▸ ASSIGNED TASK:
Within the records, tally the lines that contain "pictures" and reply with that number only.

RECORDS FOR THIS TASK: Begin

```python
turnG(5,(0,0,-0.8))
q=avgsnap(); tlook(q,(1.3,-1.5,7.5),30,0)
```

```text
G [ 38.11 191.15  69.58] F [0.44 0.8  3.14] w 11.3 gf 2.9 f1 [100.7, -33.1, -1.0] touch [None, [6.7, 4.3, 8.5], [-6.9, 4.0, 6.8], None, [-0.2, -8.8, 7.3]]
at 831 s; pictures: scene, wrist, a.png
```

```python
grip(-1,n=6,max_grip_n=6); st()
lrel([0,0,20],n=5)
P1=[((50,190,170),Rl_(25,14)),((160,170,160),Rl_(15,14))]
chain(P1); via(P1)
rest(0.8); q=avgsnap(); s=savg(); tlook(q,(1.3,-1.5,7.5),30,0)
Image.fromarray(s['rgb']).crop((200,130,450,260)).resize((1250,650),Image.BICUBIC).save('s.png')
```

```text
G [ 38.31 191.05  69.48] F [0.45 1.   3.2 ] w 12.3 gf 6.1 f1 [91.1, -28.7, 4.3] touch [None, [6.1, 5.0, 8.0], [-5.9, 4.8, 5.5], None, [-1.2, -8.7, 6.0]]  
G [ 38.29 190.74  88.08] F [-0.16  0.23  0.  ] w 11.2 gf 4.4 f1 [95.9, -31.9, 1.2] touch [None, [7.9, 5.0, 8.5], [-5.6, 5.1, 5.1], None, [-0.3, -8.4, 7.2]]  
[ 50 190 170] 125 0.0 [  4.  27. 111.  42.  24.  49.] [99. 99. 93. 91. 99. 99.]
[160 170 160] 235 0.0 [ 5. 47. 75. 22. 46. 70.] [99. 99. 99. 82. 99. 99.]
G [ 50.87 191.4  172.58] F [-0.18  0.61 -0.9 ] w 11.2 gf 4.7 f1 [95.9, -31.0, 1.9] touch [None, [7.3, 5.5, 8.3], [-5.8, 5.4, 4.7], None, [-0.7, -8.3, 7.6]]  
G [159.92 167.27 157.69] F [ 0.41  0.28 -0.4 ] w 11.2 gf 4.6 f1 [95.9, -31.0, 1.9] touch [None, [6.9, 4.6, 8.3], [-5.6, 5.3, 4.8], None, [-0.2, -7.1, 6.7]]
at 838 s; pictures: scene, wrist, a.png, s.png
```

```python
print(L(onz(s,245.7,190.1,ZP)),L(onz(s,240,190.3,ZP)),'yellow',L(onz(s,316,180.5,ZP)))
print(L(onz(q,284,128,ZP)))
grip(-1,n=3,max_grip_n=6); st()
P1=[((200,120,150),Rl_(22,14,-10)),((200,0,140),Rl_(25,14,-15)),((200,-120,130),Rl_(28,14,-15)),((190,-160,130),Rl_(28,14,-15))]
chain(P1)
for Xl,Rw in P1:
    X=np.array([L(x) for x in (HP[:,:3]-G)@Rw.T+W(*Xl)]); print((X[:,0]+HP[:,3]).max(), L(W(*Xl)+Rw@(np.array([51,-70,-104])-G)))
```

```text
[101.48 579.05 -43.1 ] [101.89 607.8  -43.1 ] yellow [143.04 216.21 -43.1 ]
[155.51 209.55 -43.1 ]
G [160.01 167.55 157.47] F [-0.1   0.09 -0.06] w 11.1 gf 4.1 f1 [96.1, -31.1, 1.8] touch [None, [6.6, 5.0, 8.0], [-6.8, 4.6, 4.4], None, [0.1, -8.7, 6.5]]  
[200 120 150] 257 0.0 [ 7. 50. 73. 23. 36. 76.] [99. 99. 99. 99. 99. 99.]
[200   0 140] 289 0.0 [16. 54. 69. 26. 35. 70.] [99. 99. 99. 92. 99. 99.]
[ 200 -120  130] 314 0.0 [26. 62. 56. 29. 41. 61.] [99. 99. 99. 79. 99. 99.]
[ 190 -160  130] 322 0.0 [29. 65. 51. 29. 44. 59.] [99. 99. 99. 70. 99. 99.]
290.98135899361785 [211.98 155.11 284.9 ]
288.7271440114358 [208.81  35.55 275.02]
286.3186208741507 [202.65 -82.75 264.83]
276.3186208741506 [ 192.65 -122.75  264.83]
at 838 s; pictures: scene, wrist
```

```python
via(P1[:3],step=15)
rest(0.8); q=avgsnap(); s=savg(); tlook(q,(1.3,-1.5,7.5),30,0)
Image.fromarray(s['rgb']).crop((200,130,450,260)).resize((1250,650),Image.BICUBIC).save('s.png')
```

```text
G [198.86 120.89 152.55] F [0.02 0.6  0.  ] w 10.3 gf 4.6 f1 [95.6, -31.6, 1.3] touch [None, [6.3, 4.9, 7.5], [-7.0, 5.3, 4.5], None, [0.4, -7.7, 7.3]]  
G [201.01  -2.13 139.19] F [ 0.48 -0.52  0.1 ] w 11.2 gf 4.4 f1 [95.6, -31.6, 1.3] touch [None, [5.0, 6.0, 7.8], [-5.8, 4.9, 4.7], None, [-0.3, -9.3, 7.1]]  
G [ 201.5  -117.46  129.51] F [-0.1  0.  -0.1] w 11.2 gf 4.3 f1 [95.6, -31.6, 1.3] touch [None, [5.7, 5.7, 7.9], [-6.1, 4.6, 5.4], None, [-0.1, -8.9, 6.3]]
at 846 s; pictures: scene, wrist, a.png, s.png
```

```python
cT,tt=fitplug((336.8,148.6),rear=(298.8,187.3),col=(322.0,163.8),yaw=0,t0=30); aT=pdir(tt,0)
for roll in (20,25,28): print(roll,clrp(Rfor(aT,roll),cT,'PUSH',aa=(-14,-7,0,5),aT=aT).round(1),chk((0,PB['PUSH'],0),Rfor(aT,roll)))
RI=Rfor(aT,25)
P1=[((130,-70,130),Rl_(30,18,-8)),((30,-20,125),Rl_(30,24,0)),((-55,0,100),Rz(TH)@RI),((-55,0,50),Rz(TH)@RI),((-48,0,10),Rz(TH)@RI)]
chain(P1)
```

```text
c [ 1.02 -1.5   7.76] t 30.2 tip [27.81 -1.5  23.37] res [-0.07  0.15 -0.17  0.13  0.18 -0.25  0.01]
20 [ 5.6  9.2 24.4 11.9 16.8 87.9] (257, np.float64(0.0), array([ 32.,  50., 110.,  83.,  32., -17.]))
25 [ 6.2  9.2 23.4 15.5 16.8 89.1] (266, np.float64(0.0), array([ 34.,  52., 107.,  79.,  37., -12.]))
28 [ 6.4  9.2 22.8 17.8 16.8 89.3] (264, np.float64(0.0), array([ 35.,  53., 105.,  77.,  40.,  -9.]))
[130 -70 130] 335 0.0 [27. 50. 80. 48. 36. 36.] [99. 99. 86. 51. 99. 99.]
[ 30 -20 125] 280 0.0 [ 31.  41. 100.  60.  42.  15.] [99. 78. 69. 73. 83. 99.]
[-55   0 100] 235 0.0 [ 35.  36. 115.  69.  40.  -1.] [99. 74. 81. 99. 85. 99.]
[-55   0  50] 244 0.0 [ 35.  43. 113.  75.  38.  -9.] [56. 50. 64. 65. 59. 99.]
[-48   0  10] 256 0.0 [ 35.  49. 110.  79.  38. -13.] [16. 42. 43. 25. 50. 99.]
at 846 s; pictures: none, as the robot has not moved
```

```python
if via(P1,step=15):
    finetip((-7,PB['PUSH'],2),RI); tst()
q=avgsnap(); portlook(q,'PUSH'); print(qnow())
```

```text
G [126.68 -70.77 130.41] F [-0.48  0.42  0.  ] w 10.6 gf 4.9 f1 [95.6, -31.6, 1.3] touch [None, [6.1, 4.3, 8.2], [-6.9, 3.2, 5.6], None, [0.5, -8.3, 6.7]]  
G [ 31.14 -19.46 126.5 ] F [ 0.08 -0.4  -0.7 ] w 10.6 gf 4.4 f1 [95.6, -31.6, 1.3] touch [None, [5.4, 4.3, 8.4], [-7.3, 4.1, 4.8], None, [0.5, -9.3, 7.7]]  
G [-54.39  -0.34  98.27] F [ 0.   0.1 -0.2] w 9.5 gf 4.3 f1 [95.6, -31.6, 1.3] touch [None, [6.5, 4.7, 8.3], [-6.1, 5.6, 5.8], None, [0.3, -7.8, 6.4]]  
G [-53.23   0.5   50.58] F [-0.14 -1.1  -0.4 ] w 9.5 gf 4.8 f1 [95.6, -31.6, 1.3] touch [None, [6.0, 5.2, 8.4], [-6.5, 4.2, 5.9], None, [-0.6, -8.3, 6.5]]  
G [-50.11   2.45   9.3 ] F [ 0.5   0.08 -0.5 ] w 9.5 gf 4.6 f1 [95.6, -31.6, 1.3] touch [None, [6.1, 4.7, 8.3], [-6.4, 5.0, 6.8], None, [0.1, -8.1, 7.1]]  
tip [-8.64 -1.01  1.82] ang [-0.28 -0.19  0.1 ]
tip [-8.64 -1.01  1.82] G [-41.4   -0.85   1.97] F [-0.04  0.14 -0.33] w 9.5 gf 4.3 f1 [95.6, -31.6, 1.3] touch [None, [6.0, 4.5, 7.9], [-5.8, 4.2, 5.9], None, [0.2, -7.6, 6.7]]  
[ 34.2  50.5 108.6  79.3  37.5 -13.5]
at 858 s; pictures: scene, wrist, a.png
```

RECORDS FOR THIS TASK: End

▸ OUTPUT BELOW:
6